Bunu kanıtlamak için çağımızın en önde gelen filozoflarından biri olan M. Ma-mardashvili'den yardım isteyeceğim.

M. Mamardashvili'nin ele alınan konunun konusu hakkında yazdığı, en büyük filozoflardan biri olan Kant'ın fikirlerini ortaya koyuyor: “Yapının bir olasılığı olarak, bütünlük alanında yer alan bir şey olarak biçim, Kant için böyledir. toplumsal sorunlar, insanın toplumsal iyiliği, somut, yani kutsal olmayan bir varlık olarak ahlaki iyiliği de dahil olmak üzere dünyadaki her şeyin özellikleri üzerine bir oluşumdur" 1 .

Ve bu bağlamda hukukun toplumdaki misyonunu kötülüğe ve adaletsizliğe zemin sağlamayan bir biçim olarak nitelendiren M. Mamardashvili dikkat çekici bir an! - örnek olarak, yasal işlemlere katılanların hakikat içgüdüsüne sahip olduğu mahkeme ve hukuki işlemler kurumlarını kullanır 3: "Hakikat içgüdüsü" diye yazar filozof, "kafalarda olmasına rağmen, biçim Sadece o ... kaçınılmaz insan girişimlerini etkisiz hale getirebilir. Bu nedenle, dürüst yargıçlara değil, bağımsız mahkemelere ihtiyacımız var. Bir kişinin dürüst ya da sahtekar, aptal ya da akıllı olmasının kaçınılmaz rastlantısallığını yalnızca bu ilişkilendirebilir."

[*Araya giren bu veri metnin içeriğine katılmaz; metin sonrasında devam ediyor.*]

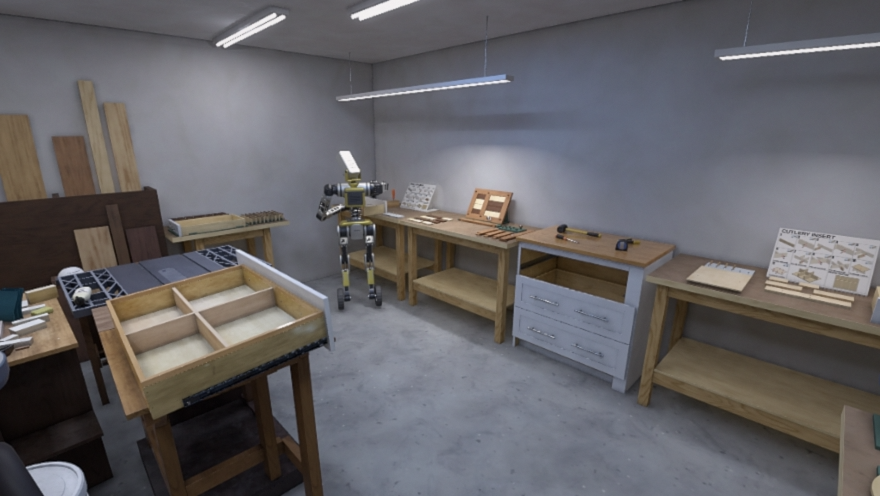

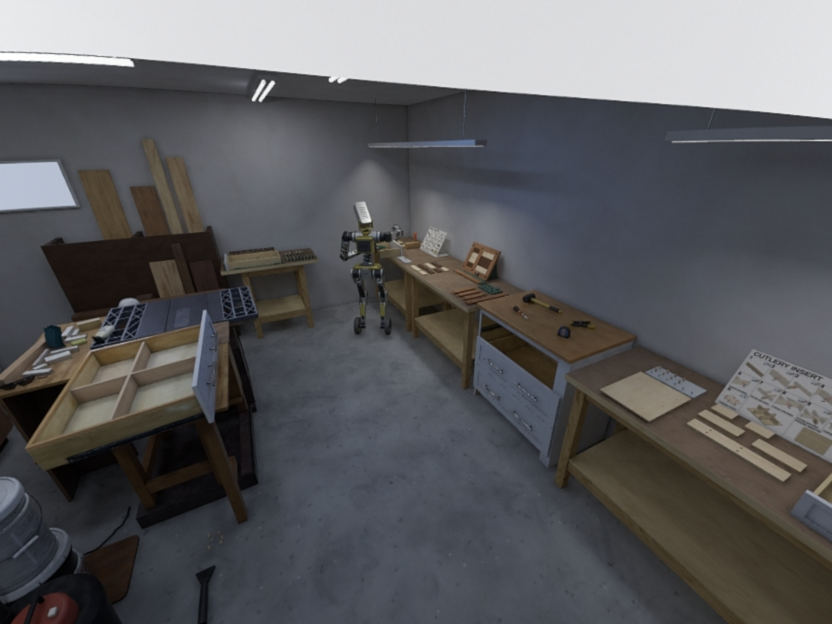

Bu bağlamda, M. Mamardashvili, hukuk ve adaletle ilgili bir dizi düşünceyi ifade ediyor; bunların özü, bugün yaşamımız için son derece önemli bir sonuca varıyor; son derece gelişmiş bir biçim anlayışı, sosyal yaşamın bu alanında varoluş anlamına geliyor. İktidarın hukuksuzluğuna direnebilecek bağımsız ve egemen bir mahkemenin varlığı. "Açıkçası" diye yazıyor M. Mamardashvili, "bu biçim duygusu (ve yasa, biçimin klasik örneklerinden biridir) çok hassas ve ince bir üründür, bir tür humustur. İnsanlar bunu çok iyi anlıyorlar. Yerde büyümek için kültürel bir toprak katmanına ihtiyaç var, onu santimetre santimetre oluşturmanız gerekiyor, oldukça uzun bir süre." Ve Büyük Frederick yıllarında bir zamanlar "Prusya'da hâlâ yargıçlar var" denilen Prusya örneğine dönersek yazar şöyle diyor: "Ve bunun doğal olarak Prusya'da da söylenmesi için o dönemde Büyük Frederick'in önünde tabii ki daha iki yüz yıl vardı. Şimdi böyle bir şey söyleyemeyiz, aklımıza gelmeyecek. Bugün başlarsak bize ne dersin?” 2

Buradan, diğer her şeye ek olarak, hukukun kendisinin (tam olarak "biçim" olarak! - buradaki paradoks ve sır budur) kendi meselesi olduğu sonucu çıkar - hukuk meselesi, esas olarak ifade edilen yapısal özellikleri. Ve buradan, bir form olarak hukukun gücünün (M. Mamardashvili'nin ifadesiyle, "yapının imkânı", "tamlıkla ilgili bir şey") hukukun kendi meselesinin gücü olduğu sonucu çıkar; ile birleştirildi iç organizasyonu ve yapısı.